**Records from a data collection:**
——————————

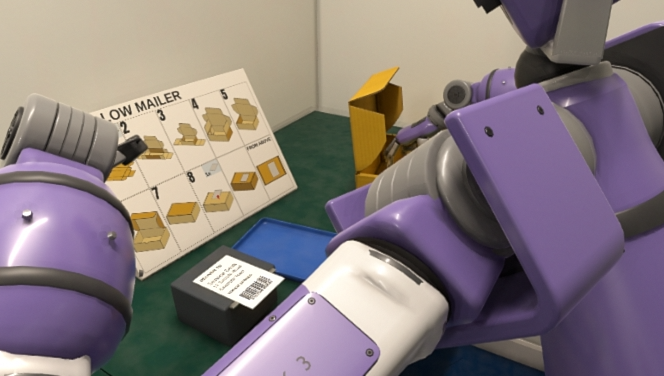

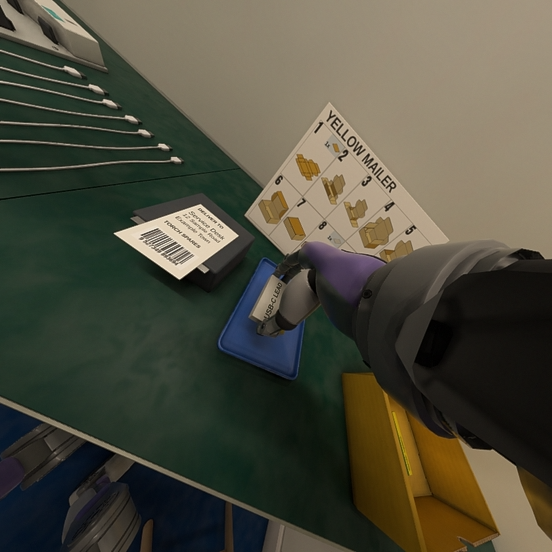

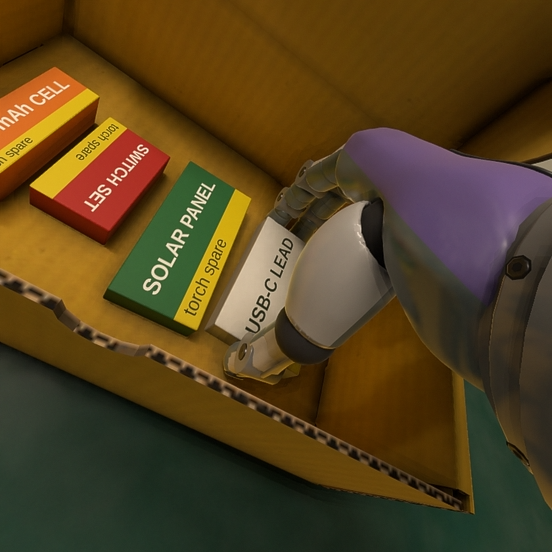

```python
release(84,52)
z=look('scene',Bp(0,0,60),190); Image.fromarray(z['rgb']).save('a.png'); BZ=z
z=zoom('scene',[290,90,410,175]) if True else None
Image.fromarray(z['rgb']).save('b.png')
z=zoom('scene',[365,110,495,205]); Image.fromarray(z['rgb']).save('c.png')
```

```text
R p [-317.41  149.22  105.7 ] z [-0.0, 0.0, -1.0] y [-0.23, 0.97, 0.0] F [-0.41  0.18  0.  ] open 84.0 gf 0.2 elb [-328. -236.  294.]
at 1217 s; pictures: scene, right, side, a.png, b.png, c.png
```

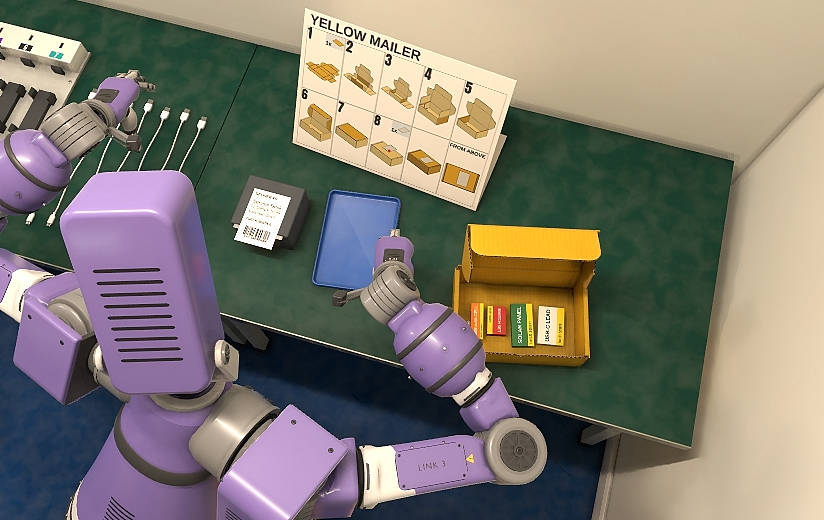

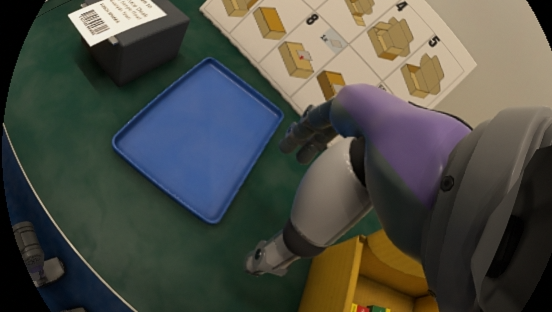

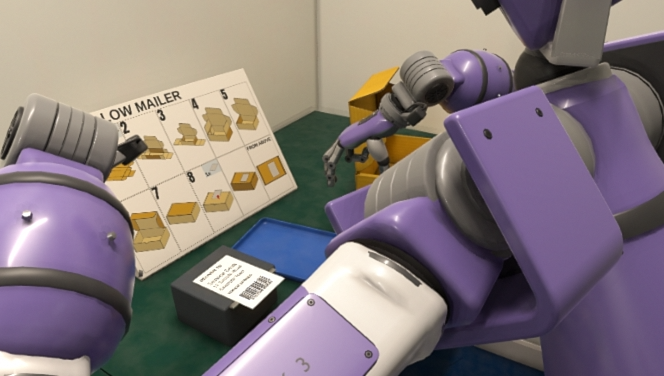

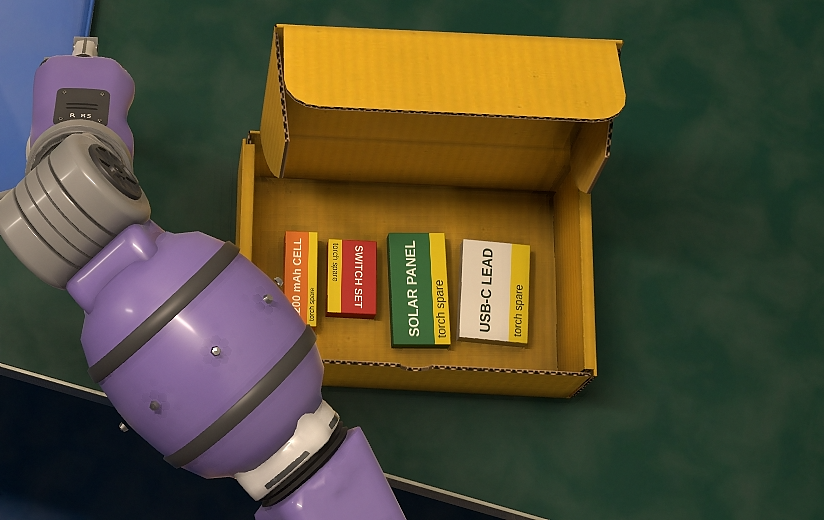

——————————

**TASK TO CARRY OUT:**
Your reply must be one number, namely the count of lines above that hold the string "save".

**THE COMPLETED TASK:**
3